2011-08-04 Thread Brendan Eich
A week late, I missed some of the morning due to a conflict. Thanks to Alex 
Russell for whiteboard photos. Others in attendance, please fill in and correct 
as needed. Thanks.

== Overview of initial working draft for 6th edition and discuss work flow for 
developing 6th edition draft ==

Allen presented the draft 6th edition and how best to develop it:

http://wiki.ecmascript.org/doku.php?id=harmony:specification_drafts

The phrase extended code as a way of specifying semantics for Harmony above 
and beyond strict mode code received some discussion (I missed most of it). 
In the end no one had a better term than extended.

Allen also presented the use of cover grammars (Supplemental Syntax) to 
specify destructuring assignment and possibly other syntactic extensions. The 
problem here is that an LR(1) grammar cannot distinguish an object or array 
literal from a destructuring pattern of the same form, until parsing reaches 
the '=' after the pattern. GLR or ordered choice top-down parsing techniques 
can cope, but LR(1) and therefore LL(1) cannot -- such an LR(1) grammar is 
ambiguous.

Note that ES1-5 cope with the existing ambiguity where x.y.z and x.y.z = w both 
start with a member expression by pushing the ambiguity off to the semantics, 
creating a spec-internal Reference type, which remembers the base object (what 
x.y evaluated to) and property name ('z'), and only getting the value 
(GetValue) if the x.y.z expression is an rvalue, otherwise using the Reference 
type lvalue  to assign to the named property (PutValue).

Computing a Reference tree or minimal AST for whole and arbitrarily large 
literal patterns, to defer evaluation till an assignment operator is parsed and 
we know the pattern is a destructuring lvalue rather than an object/array 
literal rvalue (after which GetValue or PutValue would process the tree 
according to its rvalue or lvalue nature) is not feasible.

This is due to the generality of the PropertyAssignment and  ElementList 
productions' AssignmentExpressions, which may embed function expressions and 
thus most of the grammar.
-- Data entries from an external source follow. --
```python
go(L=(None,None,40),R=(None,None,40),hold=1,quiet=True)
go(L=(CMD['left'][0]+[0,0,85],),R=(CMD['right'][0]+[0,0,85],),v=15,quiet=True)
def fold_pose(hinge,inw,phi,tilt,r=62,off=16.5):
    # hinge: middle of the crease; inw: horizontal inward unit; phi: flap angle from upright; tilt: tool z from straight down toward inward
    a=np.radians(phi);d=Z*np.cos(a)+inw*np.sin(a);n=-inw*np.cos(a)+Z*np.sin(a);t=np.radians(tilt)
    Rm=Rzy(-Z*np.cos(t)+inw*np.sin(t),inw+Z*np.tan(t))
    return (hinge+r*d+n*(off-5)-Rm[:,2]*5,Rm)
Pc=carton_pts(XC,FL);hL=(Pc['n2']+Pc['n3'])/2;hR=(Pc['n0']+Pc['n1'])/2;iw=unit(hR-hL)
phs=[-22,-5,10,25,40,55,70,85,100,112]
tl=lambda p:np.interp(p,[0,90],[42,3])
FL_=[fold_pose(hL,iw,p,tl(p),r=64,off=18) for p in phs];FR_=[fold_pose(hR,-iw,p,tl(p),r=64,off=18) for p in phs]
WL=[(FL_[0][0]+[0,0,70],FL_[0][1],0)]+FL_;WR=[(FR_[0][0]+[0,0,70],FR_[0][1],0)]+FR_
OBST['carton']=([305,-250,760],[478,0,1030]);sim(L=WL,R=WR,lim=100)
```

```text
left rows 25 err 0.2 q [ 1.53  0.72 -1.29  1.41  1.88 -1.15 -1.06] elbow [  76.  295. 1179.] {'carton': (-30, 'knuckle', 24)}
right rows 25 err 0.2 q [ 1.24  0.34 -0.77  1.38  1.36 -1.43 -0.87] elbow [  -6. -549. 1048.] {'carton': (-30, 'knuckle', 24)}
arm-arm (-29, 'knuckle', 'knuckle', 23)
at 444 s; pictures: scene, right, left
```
We do not want to add an explicit and nearly-complete 
parse tree or AST to the spec.

The committee seemed to agree that the cover grammar approach seems like the 
best technique.

== Review/resolve open issues and change requests for 6 edition ==

https://bugs.ecmascript.org/buglist.cgi?order=Importancelist_id=384field0-0-0=flagtypes.nameresolution=---query_format=advancedtype0-0-0=substringvalue0-0-0=TC39product=Draft%20for%206th%20Edition

(Bug rows from the above query follow, starting with bug numbers.)

145 nor Normal All al...@wirfs-brock.com CONF --- eliminate uint32 length 
restriction the the length of array objects.
146 nor Normal All al...@wirfs-brock.com CONF --- Array generic array methods 
should not ToUint32 covert the length of non-generic arrays

We deferred these, agreeing that they seem worth trying to make as relaxations 
of existing index/length semantics for arrays, to align with String and avoid 
bogus uint32-domain work that cannot handle the overflow case of length == 
2^32. They will change edge-case behavior. The changes may break only 
testsuites, but you never know.

178 nor Normal All al...@wirfs-brock.com CONF --- Must settle scoping details 
for block-scoped bindings

Much discussion here. The issue is whether let and const bindings hoist to 
block top, or start a new implicit scope (the let* or, let's call it, C++ 
rule). The prior work was nicely diagrammed by Waldemar in:

https://mail.mozilla.org/pipermail/es-discuss/2008-October/007807.html

Quoting from Waldemar's message (note the future-proofing for guards):

--- begin quote ---

There are four ways to do this:
A1. Lexical dead zone.  References textually prior to a definition in the same 
block are an error.
A2. Lexical window.  References textually prior to a definition in the same 
block go to outer scope.
B1. Temporal dead zone.  References temporally prior to a definition in the 
same block are an error.
B2. Temporal window.  References temporally prior to a definition in the same 
block go to outer scope.

Let's take a look at an example:

let x = outer;
function g() {return outer}

{
  g();
  function f() { ... x ... g ... g() ... }
  f();
  var t = some_runtime_type;
  const x:t = inner;
  function g() { ... x ... }
  g();
  f();
}

B2 is bad because then the x inside g would sometimes refer to outer and 
sometimes to inner.

A1 and A2 introduce extra complexity but doesn't solve the problem.  You'd need 
to come up with a value for x to use in the very first call to g().  
Furthermore, for A2 whether the window occurred or not would also depend on 
whether something was a function or not; users would be surprised that x shows 
through the window inside f but g doesn't.

That leaves B1, which matches the semantic model (we need to avoid referencing 
variables before we know their types and before we know the values of 
constants).

--- end quote ---


Re: July TC39 meeting notes, day 2

2011-08-04 Thread Oliver Hunt

On Aug 4, 2011, at 2:29 PM, Brendan Eich wrote:
 1. return allowed from constructor?
 ...
 Consensus is: RESOLVED, return disallowed from class constructor body.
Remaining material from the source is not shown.